Rubber Worms

Susan M. Smith

© Copyright 2024 by Susan M. Smith

Photo courtesy of the author.
Photo courtesy of the author.

Walking out the door of my house in Garoua Boulai, Cameroon, I basked in the morning sun. Not yet too hot. Not too much dust in the air since it had rained the night before. The air smelled fresh and clean. To the right of my door grew a huge mango tree with fruit beginning to ripen. On the packed dirt in front of me, I saw a long, black thing about two feet long.

A snake? I knew some lived in the area, and even some poisonous ones, but I had never seen any. No grass nearby for them to hide. I approached it cautiously. No movement. Definitely not a snake. It looked like a long rubber worm. Where had that come from? I picked it up and took it back inside to the table to examine it further. Definitely man-made. It had ribbing on one side but I still couldn’t imagine what it was or why it was on the ground outside.

I left the mystery and went out to the market as I had originally planned. My brain pondered the “worm” as I walked along. On the way home, I noticed that one windshield wiper of my pick-up truck looked funny. It was only metal. Strange. Suddenly, I realized that the rubber worm was the part of the wiper that cleaned the windshield. How had it ended up on the ground? It couldn’t have fallen out. Who would do that?

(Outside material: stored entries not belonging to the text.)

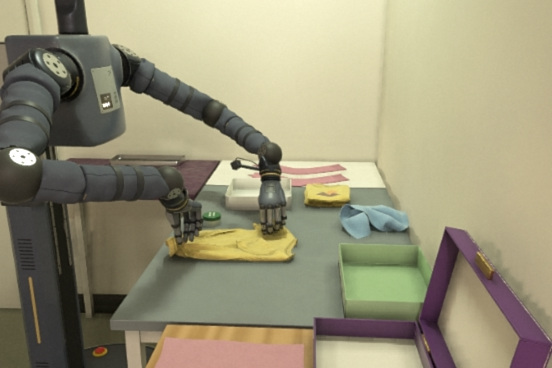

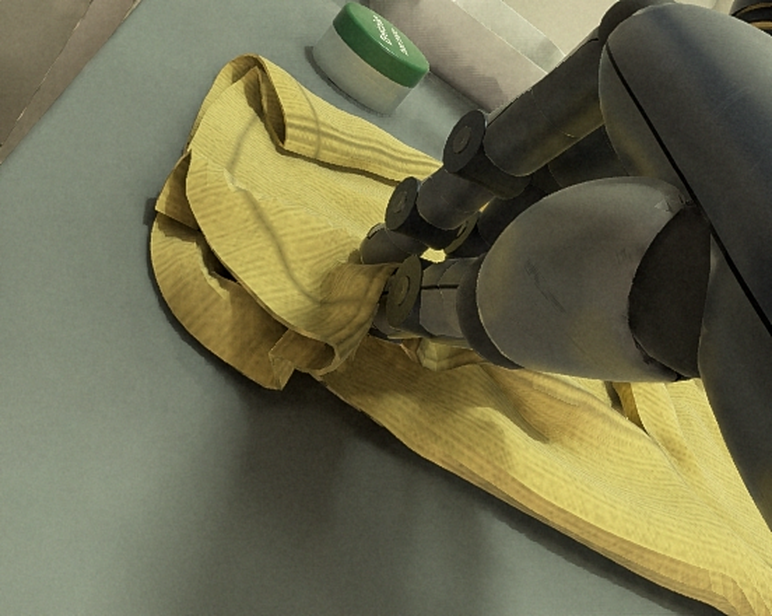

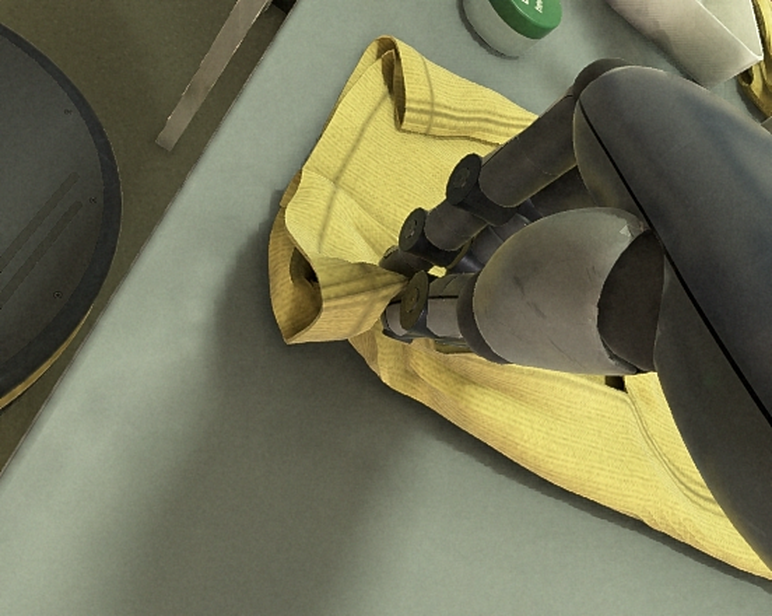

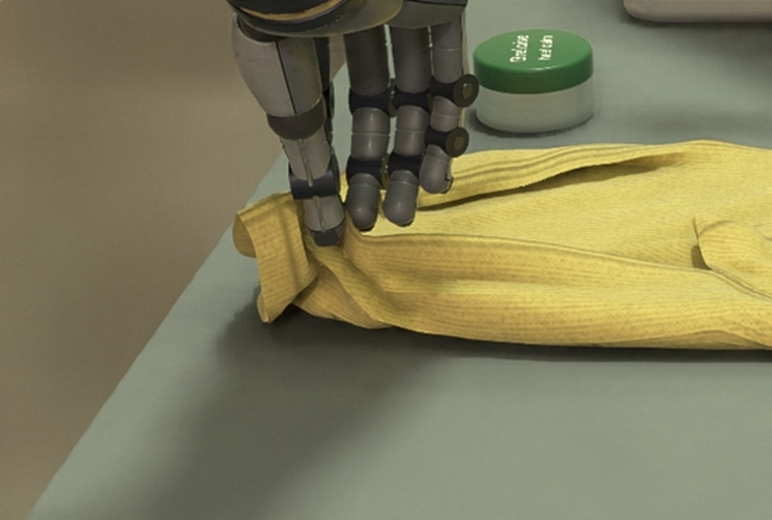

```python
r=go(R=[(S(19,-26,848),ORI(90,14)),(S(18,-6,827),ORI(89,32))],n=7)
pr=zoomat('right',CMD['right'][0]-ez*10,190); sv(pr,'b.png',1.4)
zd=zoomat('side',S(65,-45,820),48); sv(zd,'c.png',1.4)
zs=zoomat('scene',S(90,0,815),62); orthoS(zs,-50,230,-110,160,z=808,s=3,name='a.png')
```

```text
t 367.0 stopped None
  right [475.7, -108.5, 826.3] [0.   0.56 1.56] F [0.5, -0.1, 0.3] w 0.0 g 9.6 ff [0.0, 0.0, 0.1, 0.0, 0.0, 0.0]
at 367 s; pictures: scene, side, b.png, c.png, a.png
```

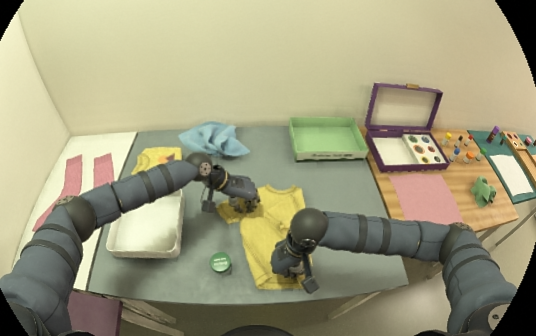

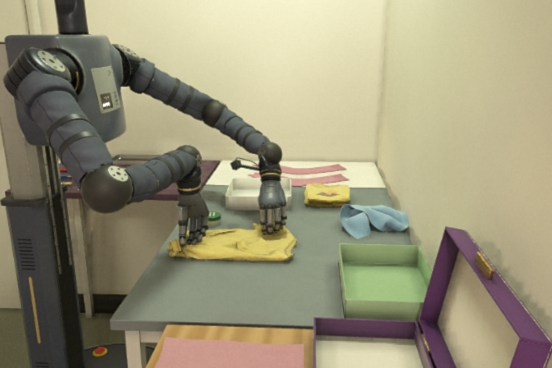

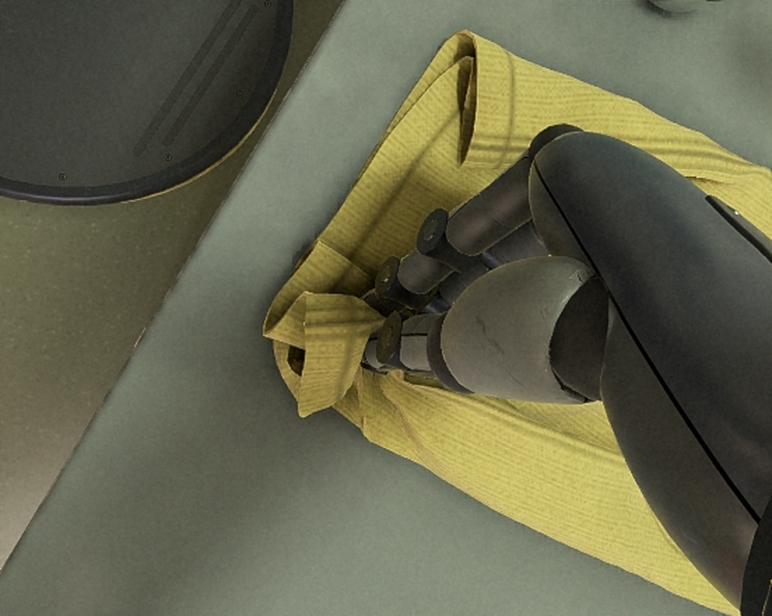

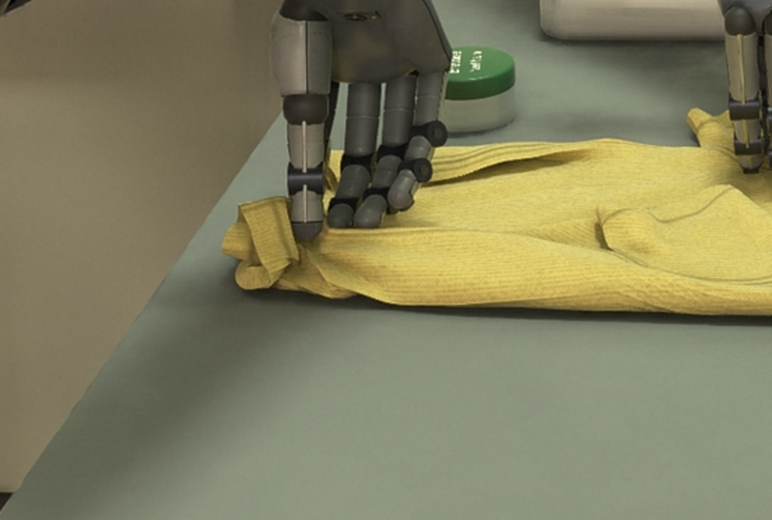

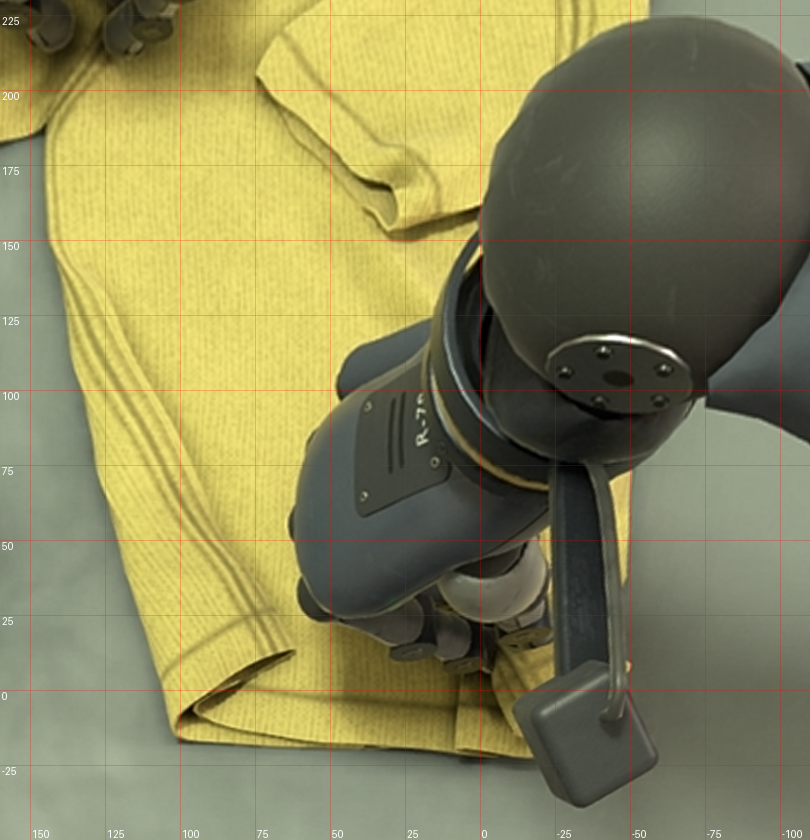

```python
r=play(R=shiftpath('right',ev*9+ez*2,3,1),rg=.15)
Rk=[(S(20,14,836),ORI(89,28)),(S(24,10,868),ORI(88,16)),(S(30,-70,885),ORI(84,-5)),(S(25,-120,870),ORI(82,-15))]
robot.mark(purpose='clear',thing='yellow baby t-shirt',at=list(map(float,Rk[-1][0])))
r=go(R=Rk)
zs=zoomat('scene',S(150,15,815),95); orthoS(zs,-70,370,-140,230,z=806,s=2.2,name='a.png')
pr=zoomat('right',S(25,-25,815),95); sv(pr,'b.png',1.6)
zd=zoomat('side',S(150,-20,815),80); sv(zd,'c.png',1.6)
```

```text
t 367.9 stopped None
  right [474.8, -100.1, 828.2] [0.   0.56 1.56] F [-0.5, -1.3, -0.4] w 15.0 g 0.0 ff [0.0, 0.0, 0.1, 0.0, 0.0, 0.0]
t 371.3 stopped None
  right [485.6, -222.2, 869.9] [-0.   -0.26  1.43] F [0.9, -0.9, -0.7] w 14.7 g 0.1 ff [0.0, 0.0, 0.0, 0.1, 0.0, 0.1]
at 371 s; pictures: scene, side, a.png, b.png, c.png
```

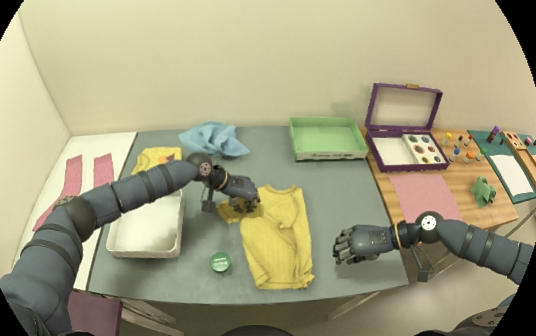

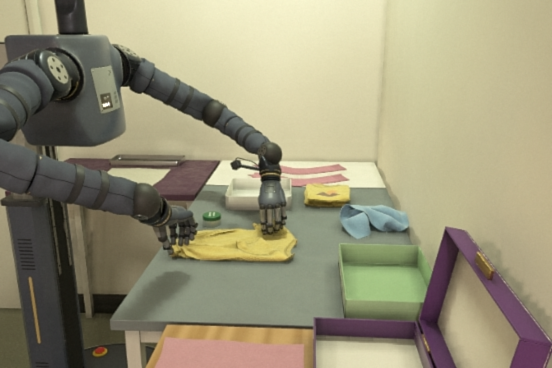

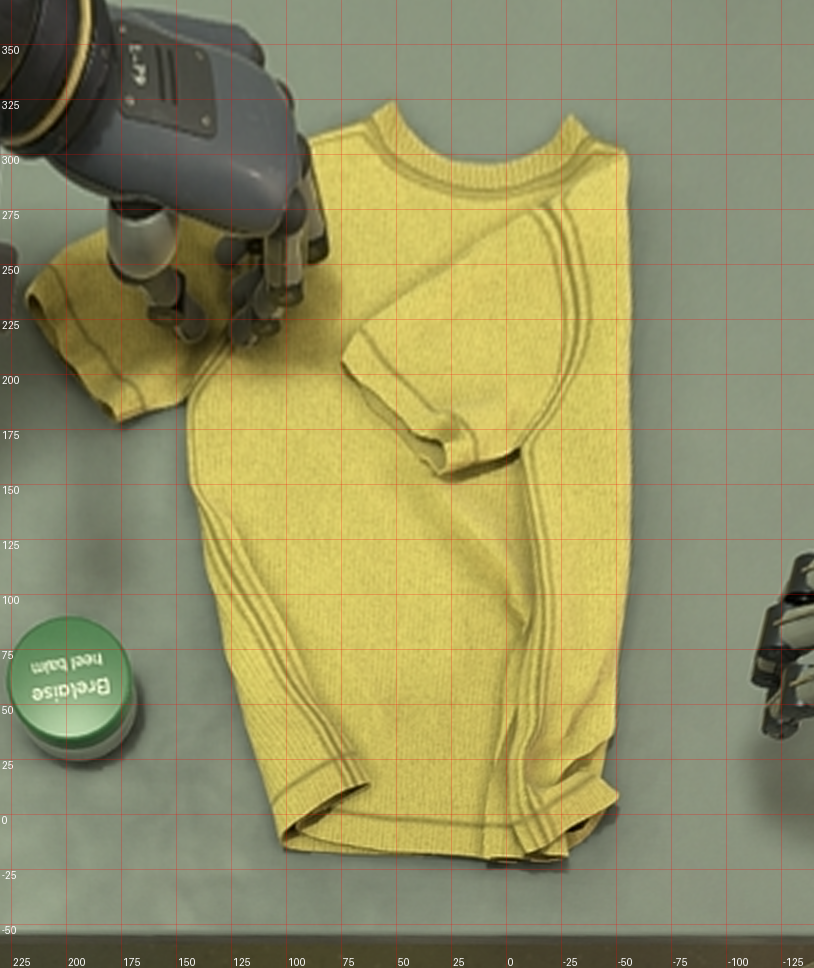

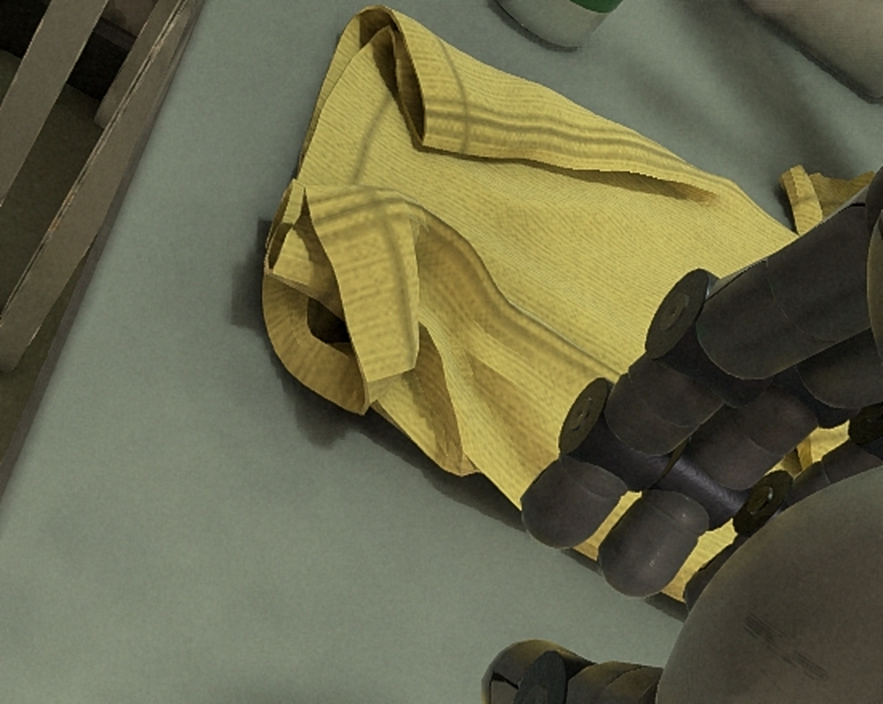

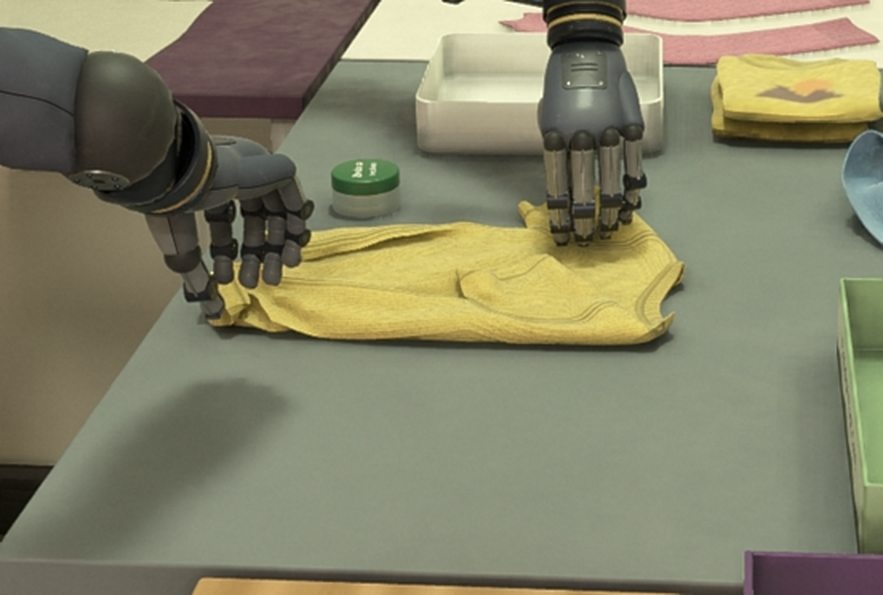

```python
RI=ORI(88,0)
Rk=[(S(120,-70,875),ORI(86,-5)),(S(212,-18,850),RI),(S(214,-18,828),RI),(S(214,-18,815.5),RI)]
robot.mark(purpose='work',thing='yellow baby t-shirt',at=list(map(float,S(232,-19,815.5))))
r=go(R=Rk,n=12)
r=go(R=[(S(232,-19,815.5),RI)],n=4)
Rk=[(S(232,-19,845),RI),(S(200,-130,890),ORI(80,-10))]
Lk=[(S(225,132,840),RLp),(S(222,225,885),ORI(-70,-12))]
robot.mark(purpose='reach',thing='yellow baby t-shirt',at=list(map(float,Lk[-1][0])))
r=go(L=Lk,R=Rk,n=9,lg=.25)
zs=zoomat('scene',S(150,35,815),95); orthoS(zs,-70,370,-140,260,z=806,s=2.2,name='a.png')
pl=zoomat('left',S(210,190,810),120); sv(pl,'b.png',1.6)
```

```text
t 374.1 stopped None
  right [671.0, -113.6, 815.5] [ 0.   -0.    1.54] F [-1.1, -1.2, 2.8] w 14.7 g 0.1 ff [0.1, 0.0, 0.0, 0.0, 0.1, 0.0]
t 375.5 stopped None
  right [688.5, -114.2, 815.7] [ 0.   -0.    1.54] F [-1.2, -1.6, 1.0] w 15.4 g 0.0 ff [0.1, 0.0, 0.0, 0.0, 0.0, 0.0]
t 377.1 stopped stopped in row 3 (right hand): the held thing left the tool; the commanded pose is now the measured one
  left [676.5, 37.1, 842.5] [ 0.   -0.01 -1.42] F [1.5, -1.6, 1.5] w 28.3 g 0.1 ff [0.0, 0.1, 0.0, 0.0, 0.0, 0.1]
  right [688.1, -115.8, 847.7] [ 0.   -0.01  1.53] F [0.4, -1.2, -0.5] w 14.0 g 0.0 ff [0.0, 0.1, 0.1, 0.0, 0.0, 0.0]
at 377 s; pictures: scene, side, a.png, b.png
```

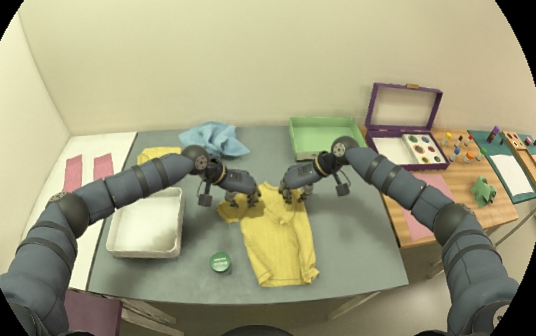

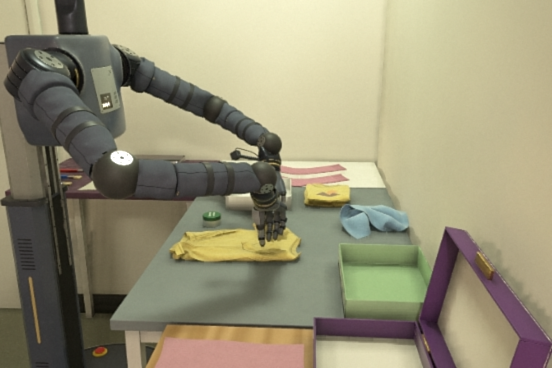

Later that day, I hear cawing from a nearby tree. In it sat two large birds. They seemed to be more than a foot long and when one started into the air, the wingspan was a yard across. Initially, they looked mostly black but on closer inspection I could see a blueish-purple sheen on the heads, wings, and tails. The breast and sides were white. The cry sounded like a crow to me. Could crows be that big? And two colored? As I watched the birds and the ruckus they made, recognition dawned on me. One of them had “liberated” the “worm” from the windshield wiper. Was that possible?

Later that day, I searched on the internet. Pied crows, corvus albus, are adaptable black and white crows found in sub-Saharan Africa. The size fit and the location. They are known to steal food from other birds and nests as well as to scavenge for carrion. They eat just about everything, including lizards. Pied crows use sticks and even wire to form their nests which they make each year high in a tree – like the mango tree beside my house? I laughed. The crazy bird had liberated the worm and discovered it wasn’t edible spitting it out on the ground.
The next day, the other rubber worm from my windshield wiper was on the ground. Crows, in general, and pied crows, in particular, have a reputation of using tools, mimicking other sounds, and problem solving. Either this pied crow wasn’t as intelligent as it was reputed to be or its mate had gone for the second worm. Maybe the large truck windshield reflected the sun and made the rubber seem like a delectable treat.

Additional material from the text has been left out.